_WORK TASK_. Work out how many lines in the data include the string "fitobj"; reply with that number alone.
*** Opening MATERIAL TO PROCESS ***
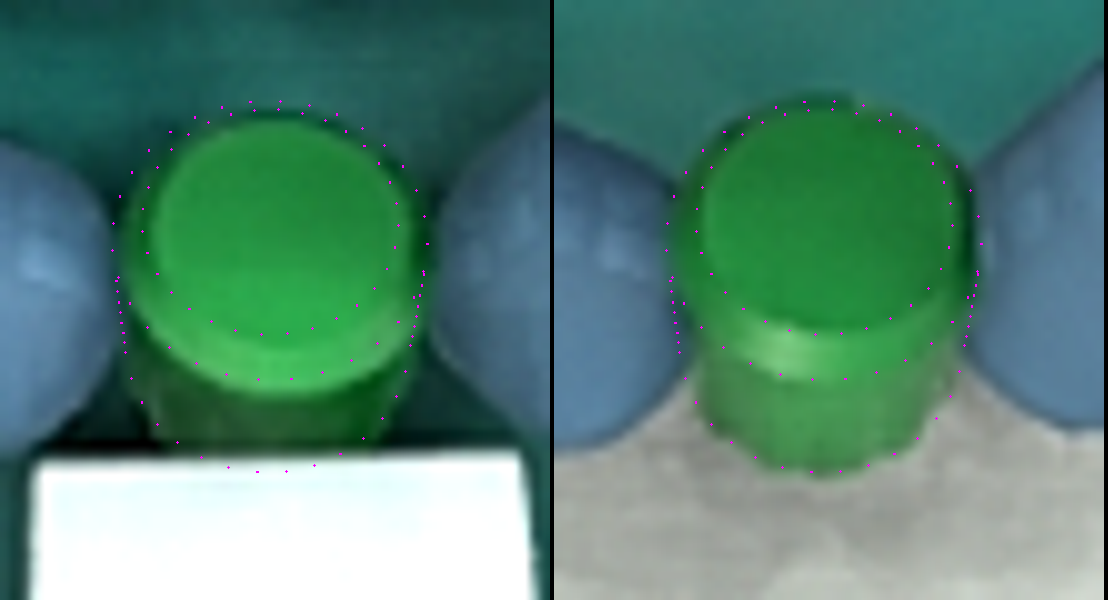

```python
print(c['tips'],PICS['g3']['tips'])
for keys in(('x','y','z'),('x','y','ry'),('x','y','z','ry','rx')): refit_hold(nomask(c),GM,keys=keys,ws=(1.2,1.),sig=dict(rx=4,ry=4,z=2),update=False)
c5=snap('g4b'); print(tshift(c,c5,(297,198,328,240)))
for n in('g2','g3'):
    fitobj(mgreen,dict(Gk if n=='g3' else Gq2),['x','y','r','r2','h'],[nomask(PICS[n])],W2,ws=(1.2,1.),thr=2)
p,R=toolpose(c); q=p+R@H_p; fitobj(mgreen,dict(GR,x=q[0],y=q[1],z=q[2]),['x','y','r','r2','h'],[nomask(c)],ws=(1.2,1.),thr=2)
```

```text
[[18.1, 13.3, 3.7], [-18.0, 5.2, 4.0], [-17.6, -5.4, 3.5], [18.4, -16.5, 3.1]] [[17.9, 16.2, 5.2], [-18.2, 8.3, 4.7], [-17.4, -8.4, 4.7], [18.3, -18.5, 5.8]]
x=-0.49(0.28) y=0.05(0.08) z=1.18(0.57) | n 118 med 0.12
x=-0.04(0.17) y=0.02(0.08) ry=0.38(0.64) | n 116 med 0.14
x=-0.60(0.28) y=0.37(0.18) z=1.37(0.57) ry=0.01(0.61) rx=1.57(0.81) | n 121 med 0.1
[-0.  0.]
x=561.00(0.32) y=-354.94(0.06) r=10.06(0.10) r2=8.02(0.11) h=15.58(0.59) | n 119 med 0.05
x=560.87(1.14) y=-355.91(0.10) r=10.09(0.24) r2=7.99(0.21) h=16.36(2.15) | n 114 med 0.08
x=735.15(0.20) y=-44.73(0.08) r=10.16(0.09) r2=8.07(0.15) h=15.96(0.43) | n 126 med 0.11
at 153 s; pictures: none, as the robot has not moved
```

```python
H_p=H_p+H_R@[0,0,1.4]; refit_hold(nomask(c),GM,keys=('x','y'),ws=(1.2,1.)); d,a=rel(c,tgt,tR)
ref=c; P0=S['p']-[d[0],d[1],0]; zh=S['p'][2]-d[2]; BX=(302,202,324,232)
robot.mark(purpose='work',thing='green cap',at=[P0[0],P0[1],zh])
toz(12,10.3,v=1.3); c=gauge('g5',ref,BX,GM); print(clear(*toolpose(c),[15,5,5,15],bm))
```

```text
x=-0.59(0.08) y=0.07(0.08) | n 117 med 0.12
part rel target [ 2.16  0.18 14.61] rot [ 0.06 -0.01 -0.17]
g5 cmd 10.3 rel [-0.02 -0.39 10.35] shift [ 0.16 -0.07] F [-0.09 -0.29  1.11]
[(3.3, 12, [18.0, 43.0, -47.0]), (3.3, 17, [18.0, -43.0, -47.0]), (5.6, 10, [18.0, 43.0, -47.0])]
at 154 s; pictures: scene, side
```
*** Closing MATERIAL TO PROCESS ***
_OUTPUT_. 2